Alexander Klose at the conference »Energy Prospects: Between War and Peace«, organised by Oxana Timofeeva and Ilja Kalinin, Berlin SBB, 12.&13.12.2024

The energy imaginary permeates ideological agendas, political projects, national myths, and mass media narratives, while visions of past and future energy inform public discourse, literature, and film, reflecting their historical and social underpinnings. This conference aims to map this evolving field of research by exploring the social and humanistic dimensions of energy, including fossil fuels, renewables, and nuclear power, and by examining the complex relationship between energy and the dynamics of war and peace

Additionally, the conference will feature two policy-oriented panels: one addressing the energy and climate agenda following the onset of the full-scale war in Ukraine in 2022, and the other examining the roles of scientists, experts, and activists in shaping and implementing energy transition policies and actions.

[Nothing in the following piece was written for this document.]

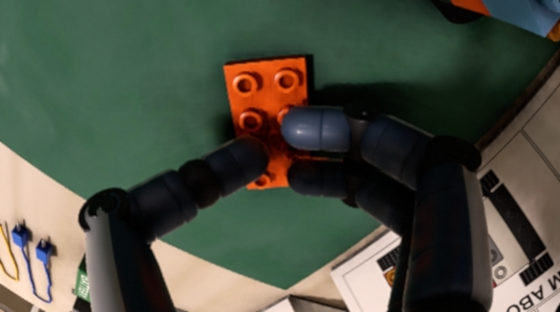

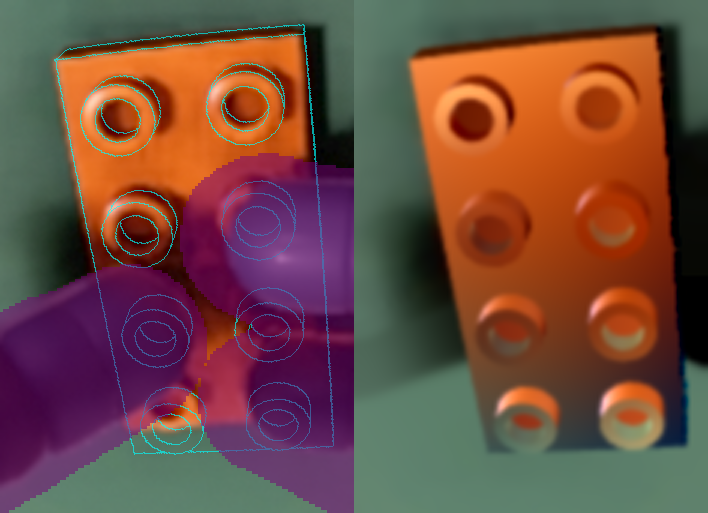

With (in oder of appearence): Oxana Timofeeva, Ilya Kalinin, Olaf Hamann, Alexander Klose, Gretchen Bakke, Darin Barney, Jeff Diamanti, Felix Jaitner, Cara Daggett, Johanna Gautier Morin, Ayansina Ayanlade, Maria Engström, Ilya Kalinin, Tatiana Mitrova, Oldag Caspar, Tatiana Lanshina, Polina Malysheva, Imre Szeman (see link for program).

Abstract of Alexander Klose’s paper: Whose ideology is it?
On the multiplication of ideological possibilities and contradictions in late petromodernism

When the term „petromodernity“ was coined by Canadian and US-american humanities scholars in the 2000s to name the major influence petroleum-based fuels and materials were having in the further development and expansion of the industrial civilization since the second half of the 20th century, those scholars had in mind the „American Way of Life“: a culture of exuberance based on the belief in individual freedom and market liberalism. Quite soon it became clear, though, that other petromodernities had to be taken into account as well. „Petromodernity East“, developed in the USSR and the countries of the Eastern bloc, was founded in doctrines of collectivism and planned economy. Nevertheless, it shared with its western counterpart a fundamental belief in progress as a combination of technological and social development. On the other hand, autocratic versions of petromodern developments in colonial/post-colonial extraction states like Saudi-Arabia and the Gulf States seemed to be defined by a clash with the values and habits of Western modernity, the influx of petrodollars, technologies and values dialectically strengthening anti-modern currents. Lately, under the impression of a warming climate and the Anthropocene postulate, a new dominant ideological formation has developed. It is based on the belief that the world is threatened by an end of times, the „climate catastrophe“, and in order to save the world and the benefits of the (petro-)modern civilization, it has to go „post-fossil“. In sharp contrast, in the other political camp, elites from the very centers of hyper-individualism plead to hold on to petroleum as our „companionship substance“ and restore the heydays of petromodern exuberance while at the same time giving up on core republican and democratic values like social justice, tolerance and equality for an autocratic, seemingly neo-feudal society—petroleum without modernity.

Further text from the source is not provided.